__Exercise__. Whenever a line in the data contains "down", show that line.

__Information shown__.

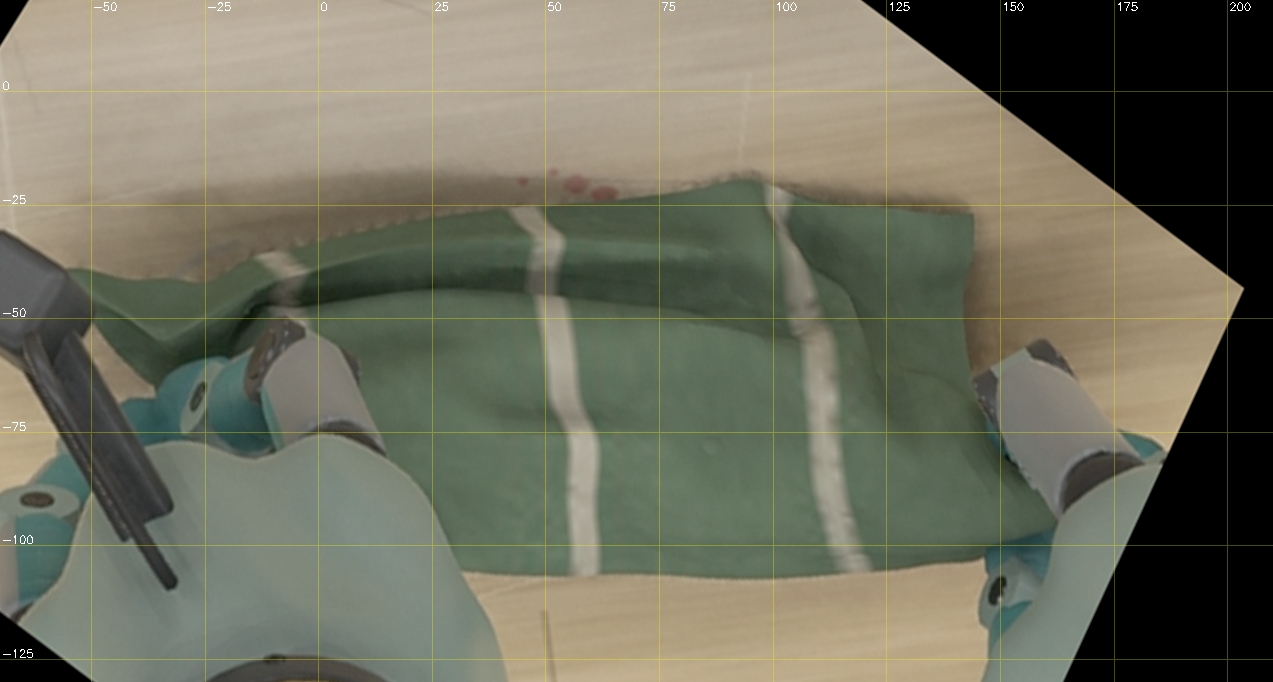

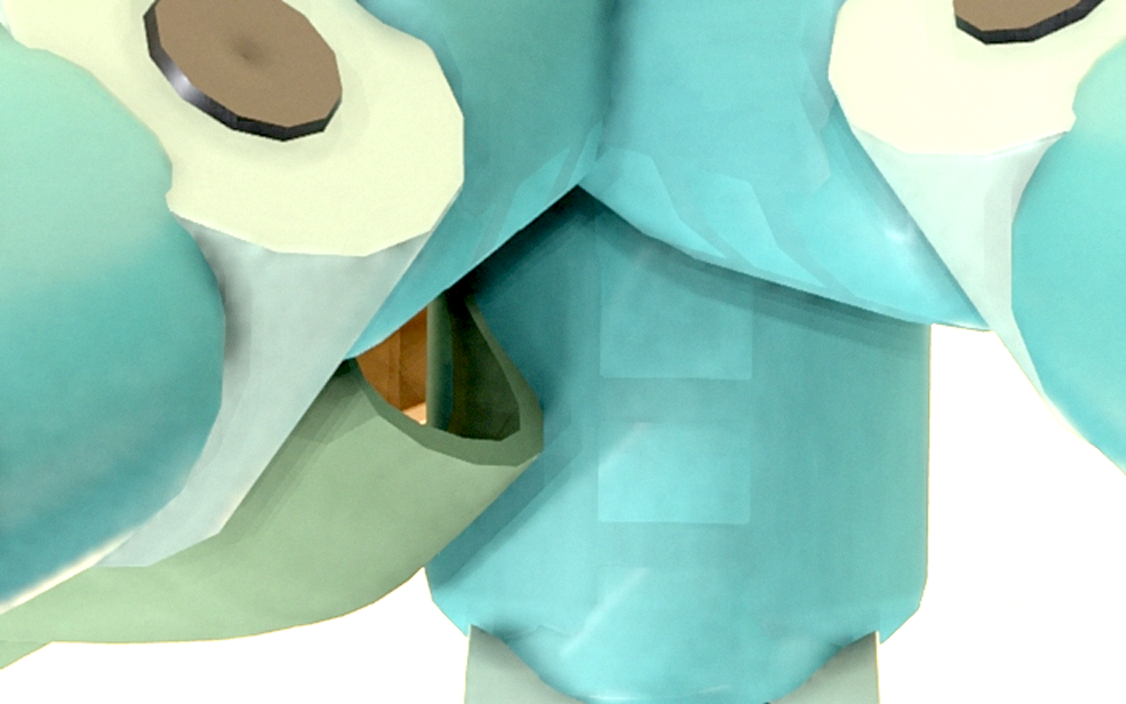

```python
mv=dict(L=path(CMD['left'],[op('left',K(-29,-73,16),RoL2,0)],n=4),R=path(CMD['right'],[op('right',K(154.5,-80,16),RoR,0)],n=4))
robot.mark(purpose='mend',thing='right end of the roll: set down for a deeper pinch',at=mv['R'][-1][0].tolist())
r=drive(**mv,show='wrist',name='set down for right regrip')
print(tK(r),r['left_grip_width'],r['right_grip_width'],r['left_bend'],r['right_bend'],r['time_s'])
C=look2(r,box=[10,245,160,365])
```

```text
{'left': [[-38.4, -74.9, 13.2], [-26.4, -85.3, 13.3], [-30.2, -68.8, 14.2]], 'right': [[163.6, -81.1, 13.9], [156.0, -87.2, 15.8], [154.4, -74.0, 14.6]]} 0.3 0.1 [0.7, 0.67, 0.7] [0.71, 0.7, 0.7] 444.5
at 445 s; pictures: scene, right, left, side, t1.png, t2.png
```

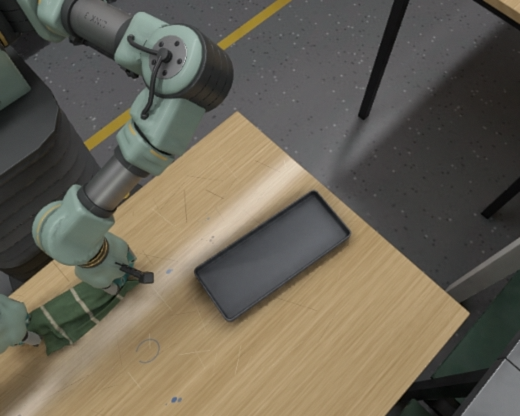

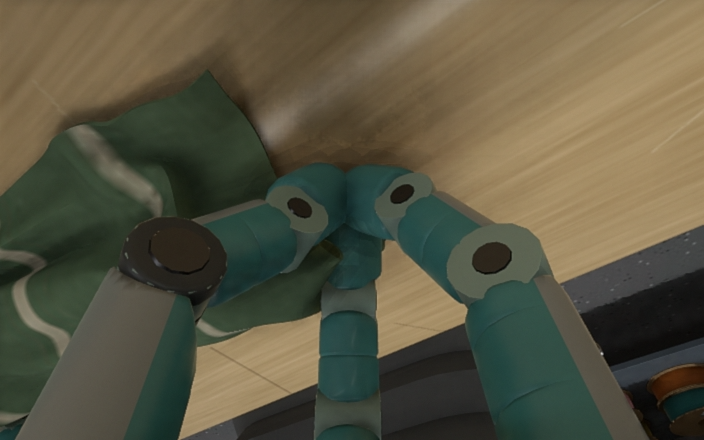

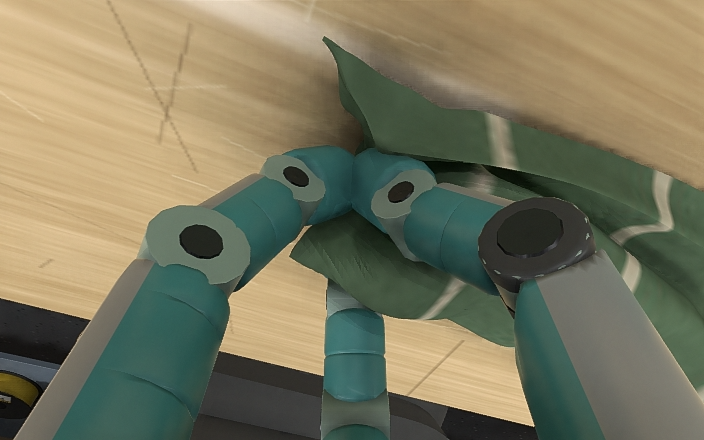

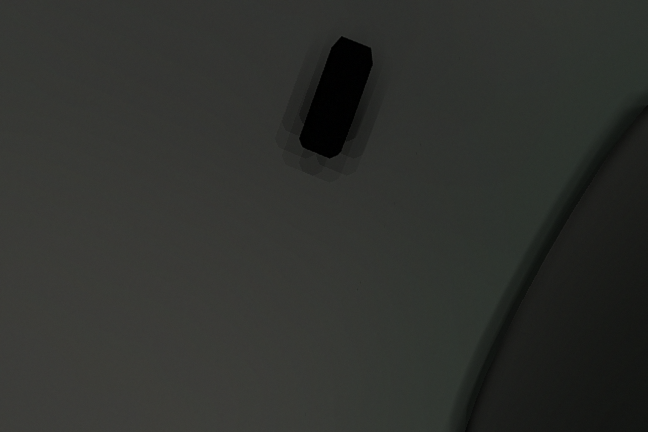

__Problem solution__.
robot.mark(purpose='mend',thing='right end of the roll: set down for a deeper pinch',at=mv['R'][-1][0].tolist())
r=drive(**mv,show='wrist',name='set down for right regrip')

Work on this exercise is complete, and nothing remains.